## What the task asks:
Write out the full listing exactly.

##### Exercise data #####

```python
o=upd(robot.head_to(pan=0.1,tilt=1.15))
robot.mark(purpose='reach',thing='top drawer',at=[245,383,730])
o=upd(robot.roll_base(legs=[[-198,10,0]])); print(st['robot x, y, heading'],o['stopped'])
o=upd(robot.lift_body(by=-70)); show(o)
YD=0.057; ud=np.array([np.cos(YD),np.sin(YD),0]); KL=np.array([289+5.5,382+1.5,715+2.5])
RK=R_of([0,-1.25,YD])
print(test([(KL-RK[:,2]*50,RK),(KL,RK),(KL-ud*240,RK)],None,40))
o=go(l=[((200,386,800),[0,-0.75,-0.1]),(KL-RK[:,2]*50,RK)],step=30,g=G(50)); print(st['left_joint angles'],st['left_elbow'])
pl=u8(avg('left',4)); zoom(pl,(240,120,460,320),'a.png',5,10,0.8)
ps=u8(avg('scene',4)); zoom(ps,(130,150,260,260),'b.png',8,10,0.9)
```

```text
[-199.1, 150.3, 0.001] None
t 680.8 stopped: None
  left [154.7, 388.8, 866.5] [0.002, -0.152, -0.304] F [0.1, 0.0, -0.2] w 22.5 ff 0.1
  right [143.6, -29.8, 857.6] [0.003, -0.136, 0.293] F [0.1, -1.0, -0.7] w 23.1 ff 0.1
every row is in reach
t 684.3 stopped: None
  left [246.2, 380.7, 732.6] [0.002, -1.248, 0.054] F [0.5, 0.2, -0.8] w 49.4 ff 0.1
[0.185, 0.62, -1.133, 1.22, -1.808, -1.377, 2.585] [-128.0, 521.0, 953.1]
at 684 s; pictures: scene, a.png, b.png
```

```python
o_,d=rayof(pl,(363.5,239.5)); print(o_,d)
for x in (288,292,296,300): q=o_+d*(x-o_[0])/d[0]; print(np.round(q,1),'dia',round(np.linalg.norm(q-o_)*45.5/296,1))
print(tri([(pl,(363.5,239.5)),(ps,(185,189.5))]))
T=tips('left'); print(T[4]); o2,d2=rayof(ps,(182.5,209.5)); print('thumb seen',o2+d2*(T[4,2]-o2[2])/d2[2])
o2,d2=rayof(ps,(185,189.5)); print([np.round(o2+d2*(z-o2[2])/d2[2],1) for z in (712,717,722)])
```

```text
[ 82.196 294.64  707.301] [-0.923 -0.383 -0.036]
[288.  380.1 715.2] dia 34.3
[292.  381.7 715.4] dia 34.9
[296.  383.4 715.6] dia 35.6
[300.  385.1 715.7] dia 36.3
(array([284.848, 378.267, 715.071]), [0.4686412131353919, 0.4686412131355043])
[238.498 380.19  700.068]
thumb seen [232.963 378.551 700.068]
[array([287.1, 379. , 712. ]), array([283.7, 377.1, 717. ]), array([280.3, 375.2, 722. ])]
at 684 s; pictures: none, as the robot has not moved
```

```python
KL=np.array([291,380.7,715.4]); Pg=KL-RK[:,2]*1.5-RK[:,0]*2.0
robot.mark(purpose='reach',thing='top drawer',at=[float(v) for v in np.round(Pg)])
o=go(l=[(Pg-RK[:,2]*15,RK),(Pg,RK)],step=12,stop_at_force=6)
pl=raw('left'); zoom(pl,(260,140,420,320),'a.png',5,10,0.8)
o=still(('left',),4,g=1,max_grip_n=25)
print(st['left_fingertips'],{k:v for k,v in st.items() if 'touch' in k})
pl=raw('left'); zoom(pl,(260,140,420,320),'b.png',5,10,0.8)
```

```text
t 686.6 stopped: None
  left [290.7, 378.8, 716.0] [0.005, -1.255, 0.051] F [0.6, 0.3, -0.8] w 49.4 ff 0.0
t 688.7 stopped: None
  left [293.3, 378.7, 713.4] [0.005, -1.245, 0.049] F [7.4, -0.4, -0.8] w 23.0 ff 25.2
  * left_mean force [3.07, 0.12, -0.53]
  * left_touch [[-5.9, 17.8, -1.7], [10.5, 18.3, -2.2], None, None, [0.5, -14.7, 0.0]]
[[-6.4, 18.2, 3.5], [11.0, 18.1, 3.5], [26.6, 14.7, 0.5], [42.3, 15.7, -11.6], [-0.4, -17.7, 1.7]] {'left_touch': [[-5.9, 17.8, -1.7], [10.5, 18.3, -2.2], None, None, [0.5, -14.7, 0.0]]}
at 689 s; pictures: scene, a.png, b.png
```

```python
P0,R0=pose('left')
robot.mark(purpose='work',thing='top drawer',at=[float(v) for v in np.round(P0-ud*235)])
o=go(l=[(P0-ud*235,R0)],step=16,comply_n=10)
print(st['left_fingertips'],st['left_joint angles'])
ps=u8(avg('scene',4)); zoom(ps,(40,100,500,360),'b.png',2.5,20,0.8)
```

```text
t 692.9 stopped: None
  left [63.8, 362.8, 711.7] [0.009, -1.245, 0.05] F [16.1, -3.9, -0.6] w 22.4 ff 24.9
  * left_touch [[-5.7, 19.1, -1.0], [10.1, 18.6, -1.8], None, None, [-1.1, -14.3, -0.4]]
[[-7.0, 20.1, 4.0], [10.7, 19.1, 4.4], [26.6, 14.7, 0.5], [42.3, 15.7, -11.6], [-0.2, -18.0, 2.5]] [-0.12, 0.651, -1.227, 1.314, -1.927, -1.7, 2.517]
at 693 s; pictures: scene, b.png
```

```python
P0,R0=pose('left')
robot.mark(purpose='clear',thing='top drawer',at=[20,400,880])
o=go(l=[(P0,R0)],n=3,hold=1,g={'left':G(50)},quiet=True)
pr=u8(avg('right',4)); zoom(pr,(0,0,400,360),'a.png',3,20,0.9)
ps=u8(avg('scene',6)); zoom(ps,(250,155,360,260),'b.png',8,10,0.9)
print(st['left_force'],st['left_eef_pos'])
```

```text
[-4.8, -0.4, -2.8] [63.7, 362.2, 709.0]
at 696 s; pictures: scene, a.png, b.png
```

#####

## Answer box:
```python
o=upd(robot.head_to(pan=0.1,tilt=1.15))
robot.mark(purpose='reach',thing='top drawer',at=[245,383,730])
o=upd(robot.roll_base(legs=[[-198,10,0]])); print(st['robot x, y, heading'],o['stopped'])
o=upd(robot.lift_body(by=-70)); show(o)
YD=0.057; ud=np.array([np.cos(YD),np.sin(YD),0]); KL=np.array([289+5.5,382+1.5,715+2.5])
RK=R_of([0,-1.25,YD])
print(test([(KL-RK[:,2]*50,RK),(KL,RK),(KL-ud*240,RK)],None,40))
o=go(l=[((200,386,800),[0,-0.75,-0.1]),(KL-RK[:,2]*50,RK)],step=30,g=G(50)); print(st['left_joint angles'],st['left_elbow'])
pl=u8(avg('left',4)); zoom(pl,(240,120,460,320),'a.png',5,10,0.8)
ps=u8(avg('scene',4)); zoom(ps,(130,150,260,260),'b.png',8,10,0.9)
```

```text
[-199.1, 150.3, 0.001] None
t 680.8 stopped: None
  left [154.7, 388.8, 866.5] [0.002, -0.152, -0.304] F [0.1, 0.0, -0.2] w 22.5 ff 0.1
  right [143.6, -29.8, 857.6] [0.003, -0.136, 0.293] F [0.1, -1.0, -0.7] w 23.1 ff 0.1
every row is in reach
t 684.3 stopped: None
  left [246.2, 380.7, 732.6] [0.002, -1.248, 0.054] F [0.5, 0.2, -0.8] w 49.4 ff 0.1
[0.185, 0.62, -1.133, 1.22, -1.808, -1.377, 2.585] [-128.0, 521.0, 953.1]
at 684 s; pictures: scene, a.png, b.png
```

```python
o_,d=rayof(pl,(363.5,239.5)); print(o_,d)
for x in (288,292,296,300): q=o_+d*(x-o_[0])/d[0]; print(np.round(q,1),'dia',round(np.linalg.norm(q-o_)*45.5/296,1))
print(tri([(pl,(363.5,239.5)),(ps,(185,189.5))]))
T=tips('left'); print(T[4]); o2,d2=rayof(ps,(182.5,209.5)); print('thumb seen',o2+d2*(T[4,2]-o2[2])/d2[2])
o2,d2=rayof(ps,(185,189.5)); print([np.round(o2+d2*(z-o2[2])/d2[2],1) for z in (712,717,722)])
```

```text
[ 82.196 294.64  707.301] [-0.923 -0.383 -0.036]
[288.  380.1 715.2] dia 34.3
[292.  381.7 715.4] dia 34.9
[296.  383.4 715.6] dia 35.6
[300.  385.1 715.7] dia 36.3
(array([284.848, 378.267, 715.071]), [0.4686412131353919, 0.4686412131355043])
[238.498 380.19  700.068]
thumb seen [232.963 378.551 700.068]
[array([287.1, 379. , 712. ]), array([283.7, 377.1, 717. ]), array([280.3, 375.2, 722. ])]
at 684 s; pictures: none, as the robot has not moved
```

```python
KL=np.array([291,380.7,715.4]); Pg=KL-RK[:,2]*1.5-RK[:,0]*2.0
robot.mark(purpose='reach',thing='top drawer',at=[float(v) for v in np.round(Pg)])
o=go(l=[(Pg-RK[:,2]*15,RK),(Pg,RK)],step=12,stop_at_force=6)
pl=raw('left'); zoom(pl,(260,140,420,320),'a.png',5,10,0.8)
o=still(('left',),4,g=1,max_grip_n=25)
print(st['left_fingertips'],{k:v for k,v in st.items() if 'touch' in k})
pl=raw('left'); zoom(pl,(260,140,420,320),'b.png',5,10,0.8)
```

```text
t 686.6 stopped: None
  left [290.7, 378.8, 716.0] [0.005, -1.255, 0.051] F [0.6, 0.3, -0.8] w 49.4 ff 0.0
t 688.7 stopped: None
  left [293.3, 378.7, 713.4] [0.005, -1.245, 0.049] F [7.4, -0.4, -0.8] w 23.0 ff 25.2
  * left_mean force [3.07, 0.12, -0.53]
  * left_touch [[-5.9, 17.8, -1.7], [10.5, 18.3, -2.2], None, None, [0.5, -14.7, 0.0]]
[[-6.4, 18.2, 3.5], [11.0, 18.1, 3.5], [26.6, 14.7, 0.5], [42.3, 15.7, -11.6], [-0.4, -17.7, 1.7]] {'left_touch': [[-5.9, 17.8, -1.7], [10.5, 18.3, -2.2], None, None, [0.5, -14.7, 0.0]]}
at 689 s; pictures: scene, a.png, b.png
```

```python
P0,R0=pose('left')
robot.mark(purpose='work',thing='top drawer',at=[float(v) for v in np.round(P0-ud*235)])
o=go(l=[(P0-ud*235,R0)],step=16,comply_n=10)
print(st['left_fingertips'],st['left_joint angles'])
ps=u8(avg('scene',4)); zoom(ps,(40,100,500,360),'b.png',2.5,20,0.8)
```

```text
t 692.9 stopped: None
  left [63.8, 362.8, 711.7] [0.009, -1.245, 0.05] F [16.1, -3.9, -0.6] w 22.4 ff 24.9
  * left_touch [[-5.7, 19.1, -1.0], [10.1, 18.6, -1.8], None, None, [-1.1, -14.3, -0.4]]
[[-7.0, 20.1, 4.0], [10.7, 19.1, 4.4], [26.6, 14.7, 0.5], [42.3, 15.7, -11.6], [-0.2, -18.0, 2.5]] [-0.12, 0.651, -1.227, 1.314, -1.927, -1.7, 2.517]
at 693 s; pictures: scene, b.png
```

```python
P0,R0=pose('left')
robot.mark(purpose='clear',thing='top drawer',at=[20,400,880])
o=go(l=[(P0,R0)],n=3,hold=1,g={'left':G(50)},quiet=True)
pr=u8(avg('right',4)); zoom(pr,(0,0,400,360),'a.png',3,20,0.9)
ps=u8(avg('scene',6)); zoom(ps,(250,155,360,260),'b.png',8,10,0.9)
print(st['left_force'],st['left_eef_pos'])
```

```text
[-4.8, -0.4, -2.8] [63.7, 362.2, 709.0]
at 696 s; pictures: scene, a.png, b.png
```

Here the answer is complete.